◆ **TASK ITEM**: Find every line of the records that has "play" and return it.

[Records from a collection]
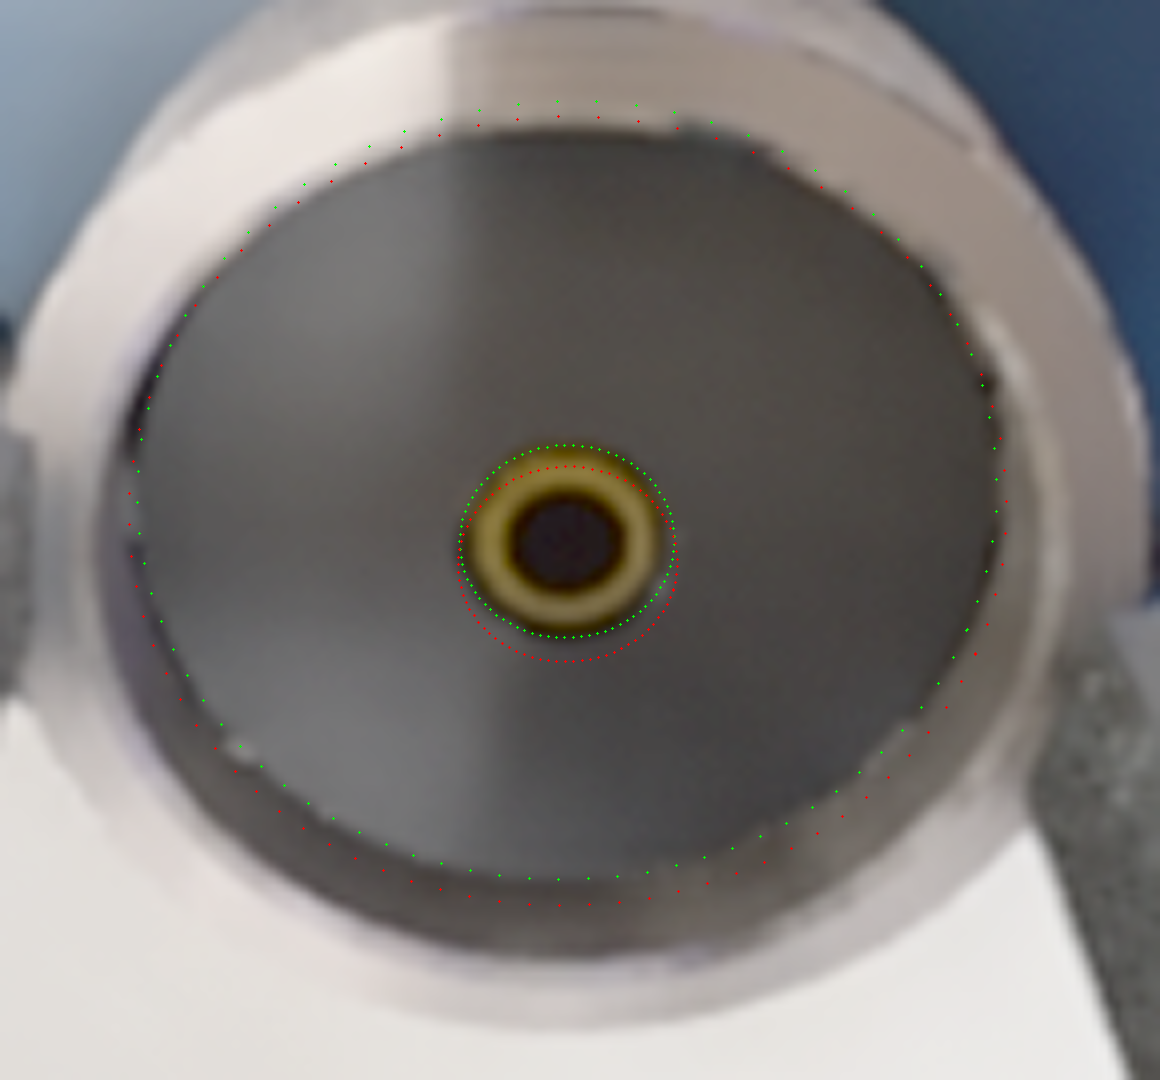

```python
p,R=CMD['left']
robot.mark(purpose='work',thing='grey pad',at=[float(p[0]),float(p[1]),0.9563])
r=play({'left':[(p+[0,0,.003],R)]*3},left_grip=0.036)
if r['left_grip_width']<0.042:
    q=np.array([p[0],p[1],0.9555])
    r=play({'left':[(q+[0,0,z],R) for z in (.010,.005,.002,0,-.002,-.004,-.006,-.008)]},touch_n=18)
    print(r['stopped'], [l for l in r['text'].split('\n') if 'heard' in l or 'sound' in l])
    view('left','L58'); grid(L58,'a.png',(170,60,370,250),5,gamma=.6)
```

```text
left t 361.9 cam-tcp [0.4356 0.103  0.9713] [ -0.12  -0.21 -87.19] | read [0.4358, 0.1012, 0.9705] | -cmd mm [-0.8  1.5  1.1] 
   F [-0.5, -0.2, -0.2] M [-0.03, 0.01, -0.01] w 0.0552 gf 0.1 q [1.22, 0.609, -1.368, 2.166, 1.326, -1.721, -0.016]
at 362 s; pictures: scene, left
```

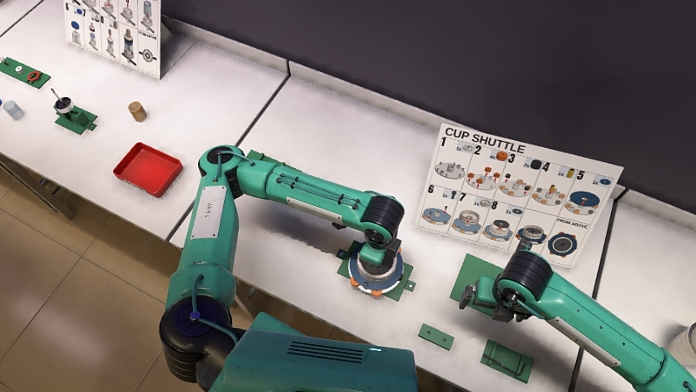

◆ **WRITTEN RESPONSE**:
r=play({'left':[(p+[0,0,.003],R)]*3},left_grip=0.036)
    r=play({'left':[(q+[0,0,z],R) for z in (.010,.005,.002,0,-.002,-.004,-.006,-.008)]},touch_n=18)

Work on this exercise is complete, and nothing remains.